Z okazji setnych urodzin Panią Władysławę odwiedził burmistrz Sędziszowa Wacław Szarek wraz z Przewodniczącym Rady Miejskiej Adamem Mysiarą, którzy przekazali jubilatce życzenia w imieniu samorządu naszej gminy, łącznie z „cieplutkim” prezentem (kołdra i pościel), oraz koszem kwiatów i słodyczy. Jubilatka była zachwycona i wzruszona, bardzo dziękowała za zainteresowanie jej osobą. Burmistrz odczytał także listy gratulacyjne jakie do jubilatki wysłali Premier RP Donald Tusk i Wojewoda Świętokrzyski Bożentyna Pałka – Koruba. Życzenia od Kasy Rolniczego Ubezpieczenia Społecznego Oddział w Jędrzejowie, która wypłaca jubilatce świadczenie emerytalne złożyły Z-ca Oddziału w Jędrzejowie Ewa Antosik oraz Marzena Świerczyńska - pracownik placówki. W imieniu tejże instytucji przekazały jubilatce decyzję o przyznaniu jej z okazji 100 urodzin dodatkowego świadczenia wypłacanego miesięcznie. Na uroczystości obecna była także Sekretarz Gminy Ewa Kubas-Samociuk, a „NGS” reprezentował i uroczystość na zdjęciach utrwalił Krzysztof Malec.

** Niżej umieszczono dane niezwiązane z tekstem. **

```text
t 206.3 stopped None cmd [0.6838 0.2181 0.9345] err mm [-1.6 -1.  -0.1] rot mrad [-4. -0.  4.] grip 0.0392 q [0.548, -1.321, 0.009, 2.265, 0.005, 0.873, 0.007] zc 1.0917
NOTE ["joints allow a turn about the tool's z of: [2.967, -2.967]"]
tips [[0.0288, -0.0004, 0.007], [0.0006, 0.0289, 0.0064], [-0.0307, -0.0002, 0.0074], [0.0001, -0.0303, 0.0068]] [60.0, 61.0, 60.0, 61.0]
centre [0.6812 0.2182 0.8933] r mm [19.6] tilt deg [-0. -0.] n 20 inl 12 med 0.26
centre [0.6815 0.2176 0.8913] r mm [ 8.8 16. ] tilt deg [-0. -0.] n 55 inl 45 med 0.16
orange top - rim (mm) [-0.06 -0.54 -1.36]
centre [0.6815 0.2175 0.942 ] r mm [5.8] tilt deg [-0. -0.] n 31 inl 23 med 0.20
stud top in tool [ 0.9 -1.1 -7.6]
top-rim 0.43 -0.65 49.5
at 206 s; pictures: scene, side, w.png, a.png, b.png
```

Przy odwiedzinach samorządowców Pani Władysławie towarzyszyła rodzina: synowa oraz wnuczki, wnukowie i jeden praprawnuk. Z twarzy jubilatki emanowała pełnia życia i zainteresowanie tym co wokół niej się działo. Podjęła rozmowę z nami wszystkimi, na tematy różne. Z jej twarzy i gestów, z wypowiedzi czuć była wielką serdeczność tak dla swoich najbliższych jak i do nas gości. Bardzo ucieszyła się z przekazanych upominków.
Jeszcze raz moc, moc gorących życzeń dla naszej 100 - latki Pani WŁADYSŁAWY KOWAL.